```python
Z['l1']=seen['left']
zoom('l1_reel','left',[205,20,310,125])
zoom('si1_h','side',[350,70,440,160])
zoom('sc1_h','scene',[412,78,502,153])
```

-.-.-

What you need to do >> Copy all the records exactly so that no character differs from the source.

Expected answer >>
```python
Z['l1']=seen['left']
zoom('l1_reel','left',[205,20,310,125])
zoom('si1_h','side',[350,70,440,160])
zoom('sc1_h','scene',[412,78,502,153])
```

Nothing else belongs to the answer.